If specified and implemented properly, a function is independent. It does not need to know much about its environment, can be run on any platform, implemented in any programming language. It just needs to be invoked by some action.

It also supports changes in the team. A small software unit can be easily rewritten using a different technology by a different person. As long as the input and the output (the signature) of the function does not change, everything still works.

Being cost effective

In the world of Serverless architectures, we don’t need to manage the server infrastructure, instead we pay to a FaaS (Function as a Service) provider to manage it for us. The nice perk is that we pay only for the time the function was executed, and running a function is very cheap. We can run a function millions of times and still only pay few USD per month. This supports startups perfectly.

Why?

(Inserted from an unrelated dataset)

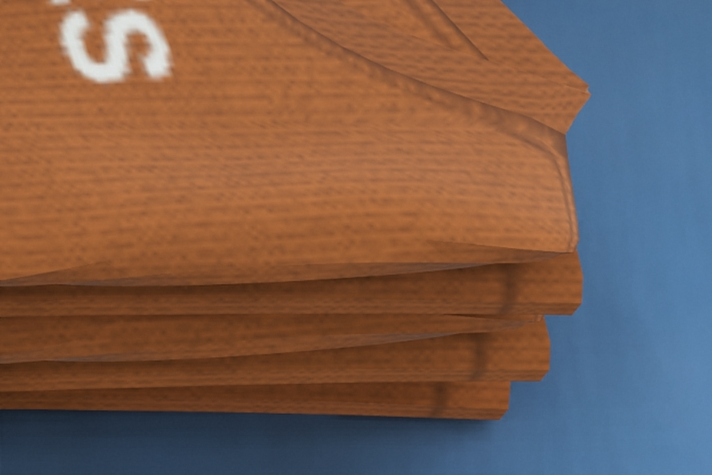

The time to create a function and make it running on a FaaS platform is an order of magnitude quicker than setting up our own machines to execute it. Also there is no operational cost like in traditional continuously running servers, just execution cost. Initially as the application is small, or the execution time is minimal, there is literally no cost of running these functions. As the application grows more functions will be executed. The FaaS will automatically scale up due to the nature of the statelessness, so the application scales with the startup!

Great value with minimal effort

What is minimal effort? Well, focusing only on the business logic which provides the business requirements. Functions let us do that.

At orangejellyfish we like to solve problems and come up with smart solutions. We like to iterate quickly and in each iteration create great value. We would not be able to do that if we would be focusing on anything else than the business logic.

Let’s see an example how serverless helped us.

Serverless monitoring

At orangejellyfish we take quality very seriously, but there are always variables which are out of our hands. This is especially true after we deploy a software to a platform not managed by us. To ensure our software is working in-live as expected, we started thinking about putting guards in place.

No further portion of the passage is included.